The techno-economic analysis model is employed to identify the economic viable heat engine cost under different situations for low-grade heat utilization. The contribution margin is optimized by sending the electricity into the electrolyzer for hydrogen production when the conversion value of hydrogen is higher than the selling price of electricity. The implementation of time-of-use electricity price policy in China leads to real-time optimization [37]. As a novel “heat to electricity” technology, the financial preferential policies on taxes and subsidies for OHE are pending. We assumed that OHEs enjoy the same financial benefits as biomass power generation which are also zero carbon technologies with commercial scale and the preference of income tax and value added tax is also applied. The main input variables for following calculation are summarized in Table 2.

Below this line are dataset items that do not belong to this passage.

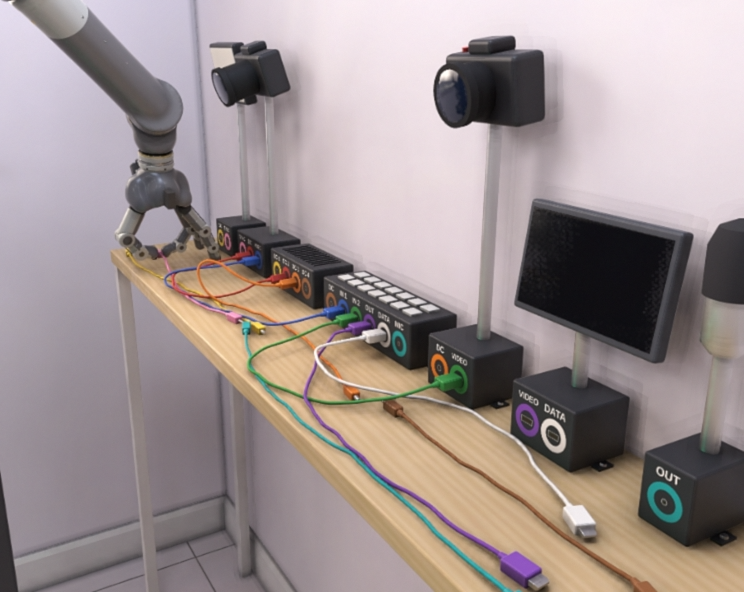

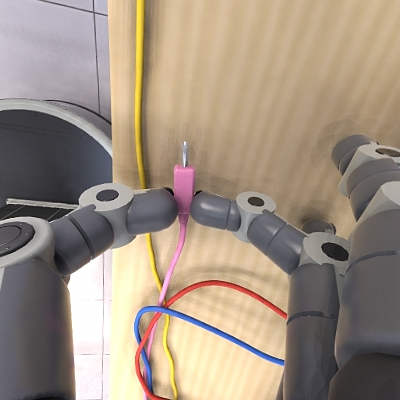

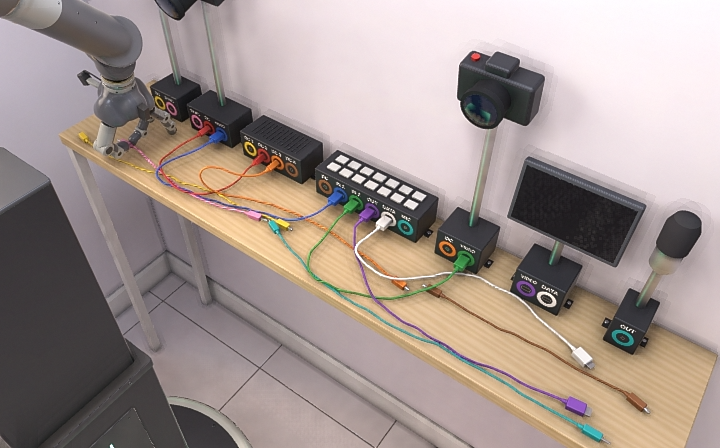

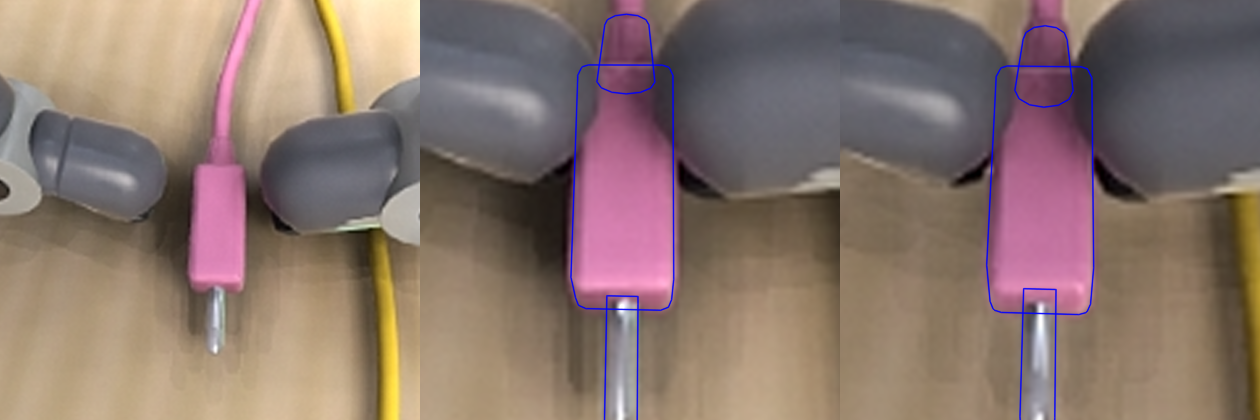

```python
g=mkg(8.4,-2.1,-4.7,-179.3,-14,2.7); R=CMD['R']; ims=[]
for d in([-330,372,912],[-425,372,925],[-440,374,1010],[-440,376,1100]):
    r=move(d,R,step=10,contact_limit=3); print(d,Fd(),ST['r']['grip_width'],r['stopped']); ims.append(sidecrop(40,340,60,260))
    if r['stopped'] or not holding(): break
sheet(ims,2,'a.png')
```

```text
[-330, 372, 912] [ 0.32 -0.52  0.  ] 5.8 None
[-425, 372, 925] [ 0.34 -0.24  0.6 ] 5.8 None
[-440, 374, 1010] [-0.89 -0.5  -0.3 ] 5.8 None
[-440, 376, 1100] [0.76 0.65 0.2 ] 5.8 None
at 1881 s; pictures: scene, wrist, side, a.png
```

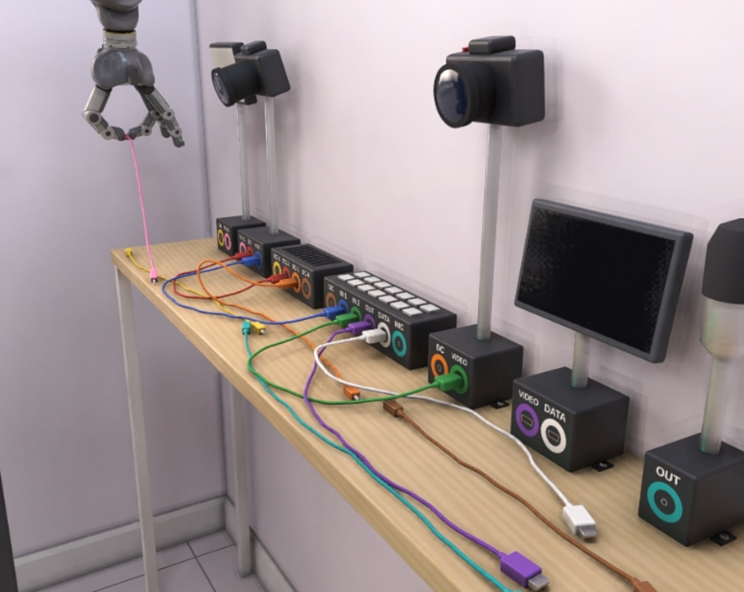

Table 2 The input variables for following calculation

2.1 Current economic viability of low-grade heat converting

For low-grade heat conversion, it is economically viable when the overall NPV satisfies inequality 17. The derived maximum allowable heat engine cost corresponds to the maximized LCOE. LCOE is decided by many factors including economic lifetime of the facility, discount rate and capacity factor. According to our techno-economic analysis model, LCOE is inversely proportional to the economic lifetime, which is associated with reliability. It also depends on the discount rate, which reflects the financing cost of the technology. A higher discount rate elevates LCOE. In addition, the capacity factor also affects LCOE and higher capacity factor lowers the LCOE. Therefore, a higher heat engine cost can be tolerated with longer economic lifetime, lower discount rate and higher capacity factor. Figure 2 shows the heat engine cost target for making hybrid system economically viable as a function of capacity factor under various discount rate, lifetime of the facility and PtG capacity size. As seen in Fig. 2(a-c), liquid is employed as heat transfer fluids at the hot side. The allowed heat engine cost decreases with reduced capacity factor, reduced facility lifetime and increased discount rate. The allowed heat engine cost is strictly proportional to the capacity factor, while has a more complex relationship with lifetime and discount rate. The effect of lifetime and discount rate on the allowed cost is more significant under larger capacity factor. kh = 0 indicates that the low-grade heat is only converted to electricity via a standalone power generation system. kh > 0 indicates part of the generated electricity is further converted into hydrogen. The allowed heat engine cost decreases with increased kh under lower capacity factor, while it increases with increased kh under higher capacity factor. This can be attributed to that the contribution margin under lower capacity factor is unable to cover the cost of hydrogen production, which is proportional to kh. However, as the contribution margin increases with the increasing capacity factor, the opposite is true. As seen in Fig. 2(d-f), gas is employed as HTF at the hot side. The allowed heat engine cost is obviously lower than that with liquid as HTF, owing to the much lower cost of heat exchanger with liquid as HTF.

Fig. 2
figure 2

Economically viable heat engine cost and capacity factor. Economically viable heat engine cost as a function of capacity factor under various discount rate, lifetime of the facility and PtG capacity size with liquid as HTF (a-c) and gas as HTF (d-f)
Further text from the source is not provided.